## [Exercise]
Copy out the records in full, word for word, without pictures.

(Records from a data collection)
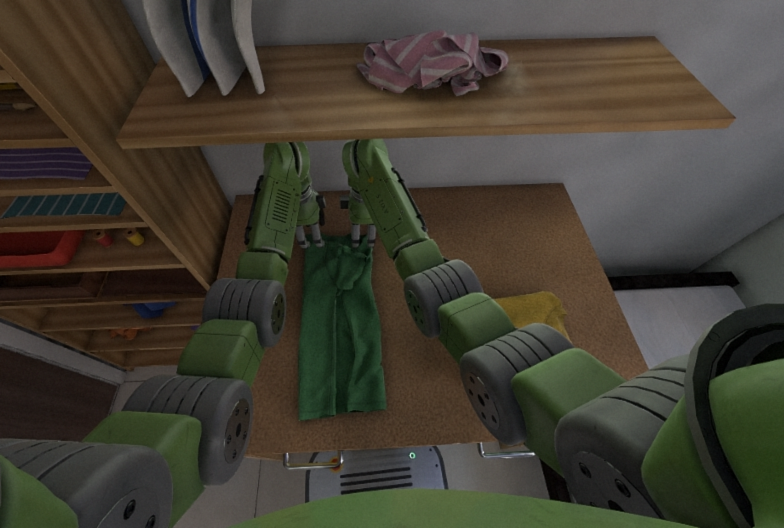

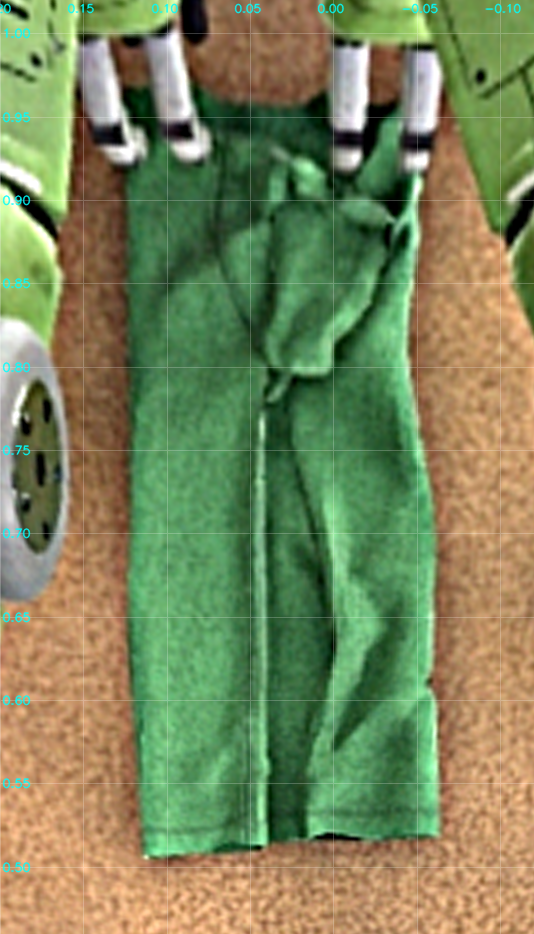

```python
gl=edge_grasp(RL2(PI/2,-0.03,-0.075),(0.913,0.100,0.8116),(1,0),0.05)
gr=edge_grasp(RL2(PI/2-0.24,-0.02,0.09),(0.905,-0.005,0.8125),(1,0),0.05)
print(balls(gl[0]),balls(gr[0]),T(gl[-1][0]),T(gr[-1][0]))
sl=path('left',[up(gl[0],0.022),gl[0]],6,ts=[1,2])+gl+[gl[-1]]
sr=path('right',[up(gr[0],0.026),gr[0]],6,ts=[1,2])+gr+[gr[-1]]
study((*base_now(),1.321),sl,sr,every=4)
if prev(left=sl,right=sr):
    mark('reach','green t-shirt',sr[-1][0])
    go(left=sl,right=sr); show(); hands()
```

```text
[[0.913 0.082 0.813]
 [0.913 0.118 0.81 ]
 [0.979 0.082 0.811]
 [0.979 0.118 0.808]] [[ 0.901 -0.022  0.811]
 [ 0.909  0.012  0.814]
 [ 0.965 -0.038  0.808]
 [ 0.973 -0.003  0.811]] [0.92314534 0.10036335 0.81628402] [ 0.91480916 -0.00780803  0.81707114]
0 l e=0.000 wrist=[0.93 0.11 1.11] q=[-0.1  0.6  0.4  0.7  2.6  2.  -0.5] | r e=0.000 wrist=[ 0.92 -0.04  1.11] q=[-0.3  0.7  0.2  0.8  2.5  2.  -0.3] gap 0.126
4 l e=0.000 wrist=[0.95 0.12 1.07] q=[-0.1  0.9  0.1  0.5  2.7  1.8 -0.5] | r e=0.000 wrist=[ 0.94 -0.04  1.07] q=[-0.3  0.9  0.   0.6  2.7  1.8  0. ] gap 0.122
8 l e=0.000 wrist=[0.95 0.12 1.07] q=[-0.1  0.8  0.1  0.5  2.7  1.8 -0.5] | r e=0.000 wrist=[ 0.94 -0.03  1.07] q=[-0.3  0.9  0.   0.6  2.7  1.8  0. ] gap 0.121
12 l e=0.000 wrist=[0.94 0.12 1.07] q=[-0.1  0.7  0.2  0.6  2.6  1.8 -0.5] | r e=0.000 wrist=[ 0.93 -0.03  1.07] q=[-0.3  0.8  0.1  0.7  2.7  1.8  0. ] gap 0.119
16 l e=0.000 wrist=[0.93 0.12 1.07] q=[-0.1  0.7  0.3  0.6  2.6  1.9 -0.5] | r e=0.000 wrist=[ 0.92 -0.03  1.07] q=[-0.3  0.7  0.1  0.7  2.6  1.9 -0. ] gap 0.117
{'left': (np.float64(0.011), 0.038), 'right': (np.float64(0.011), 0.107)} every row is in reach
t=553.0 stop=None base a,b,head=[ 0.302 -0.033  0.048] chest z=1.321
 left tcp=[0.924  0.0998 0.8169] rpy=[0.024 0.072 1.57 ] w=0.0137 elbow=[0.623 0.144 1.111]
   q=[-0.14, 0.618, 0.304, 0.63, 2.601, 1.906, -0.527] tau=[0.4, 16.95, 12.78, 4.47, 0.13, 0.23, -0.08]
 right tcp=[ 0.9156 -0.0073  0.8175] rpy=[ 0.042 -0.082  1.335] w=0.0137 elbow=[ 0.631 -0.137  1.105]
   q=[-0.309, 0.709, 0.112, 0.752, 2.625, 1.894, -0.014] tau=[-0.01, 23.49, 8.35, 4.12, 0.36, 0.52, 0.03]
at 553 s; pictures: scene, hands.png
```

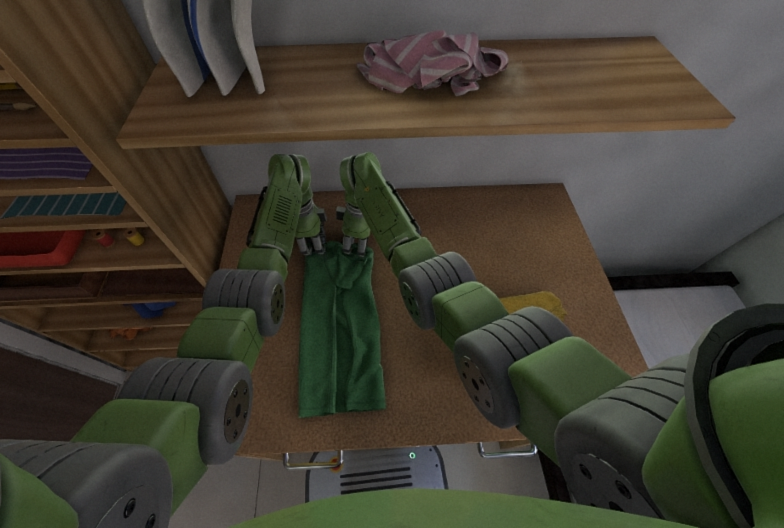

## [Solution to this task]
```python
gl=edge_grasp(RL2(PI/2,-0.03,-0.075),(0.913,0.100,0.8116),(1,0),0.05)
gr=edge_grasp(RL2(PI/2-0.24,-0.02,0.09),(0.905,-0.005,0.8125),(1,0),0.05)
print(balls(gl[0]),balls(gr[0]),T(gl[-1][0]),T(gr[-1][0]))
sl=path('left',[up(gl[0],0.022),gl[0]],6,ts=[1,2])+gl+[gl[-1]]
sr=path('right',[up(gr[0],0.026),gr[0]],6,ts=[1,2])+gr+[gr[-1]]
study((*base_now(),1.321),sl,sr,every=4)
if prev(left=sl,right=sr):
    mark('reach','green t-shirt',sr[-1][0])
    go(left=sl,right=sr); show(); hands()
```

```text
[[0.913 0.082 0.813]
 [0.913 0.118 0.81 ]
 [0.979 0.082 0.811]
 [0.979 0.118 0.808]] [[ 0.901 -0.022  0.811]
 [ 0.909  0.012  0.814]
 [ 0.965 -0.038  0.808]
 [ 0.973 -0.003  0.811]] [0.92314534 0.10036335 0.81628402] [ 0.91480916 -0.00780803  0.81707114]
0 l e=0.000 wrist=[0.93 0.11 1.11] q=[-0.1  0.6  0.4  0.7  2.6  2.  -0.5] | r e=0.000 wrist=[ 0.92 -0.04  1.11] q=[-0.3  0.7  0.2  0.8  2.5  2.  -0.3] gap 0.126
4 l e=0.000 wrist=[0.95 0.12 1.07] q=[-0.1  0.9  0.1  0.5  2.7  1.8 -0.5] | r e=0.000 wrist=[ 0.94 -0.04  1.07] q=[-0.3  0.9  0.   0.6  2.7  1.8  0. ] gap 0.122
8 l e=0.000 wrist=[0.95 0.12 1.07] q=[-0.1  0.8  0.1  0.5  2.7  1.8 -0.5] | r e=0.000 wrist=[ 0.94 -0.03  1.07] q=[-0.3  0.9  0.   0.6  2.7  1.8  0. ] gap 0.121
12 l e=0.000 wrist=[0.94 0.12 1.07] q=[-0.1  0.7  0.2  0.6  2.6  1.8 -0.5] | r e=0.000 wrist=[ 0.93 -0.03  1.07] q=[-0.3  0.8  0.1  0.7  2.7  1.8  0. ] gap 0.119
16 l e=0.000 wrist=[0.93 0.12 1.07] q=[-0.1  0.7  0.3  0.6  2.6  1.9 -0.5] | r e=0.000 wrist=[ 0.92 -0.03  1.07] q=[-0.3  0.7  0.1  0.7  2.6  1.9 -0. ] gap 0.117
{'left': (np.float64(0.011), 0.038), 'right': (np.float64(0.011), 0.107)} every row is in reach
t=553.0 stop=None base a,b,head=[ 0.302 -0.033  0.048] chest z=1.321
 left tcp=[0.924  0.0998 0.8169] rpy=[0.024 0.072 1.57 ] w=0.0137 elbow=[0.623 0.144 1.111]
   q=[-0.14, 0.618, 0.304, 0.63, 2.601, 1.906, -0.527] tau=[0.4, 16.95, 12.78, 4.47, 0.13, 0.23, -0.08]
 right tcp=[ 0.9156 -0.0073  0.8175] rpy=[ 0.042 -0.082  1.335] w=0.0137 elbow=[ 0.631 -0.137  1.105]
   q=[-0.309, 0.709, 0.112, 0.752, 2.625, 1.894, -0.014] tau=[-0.01, 23.49, 8.35, 4.12, 0.36, 0.52, 0.03]
at 553 s; pictures: scene, hands.png
```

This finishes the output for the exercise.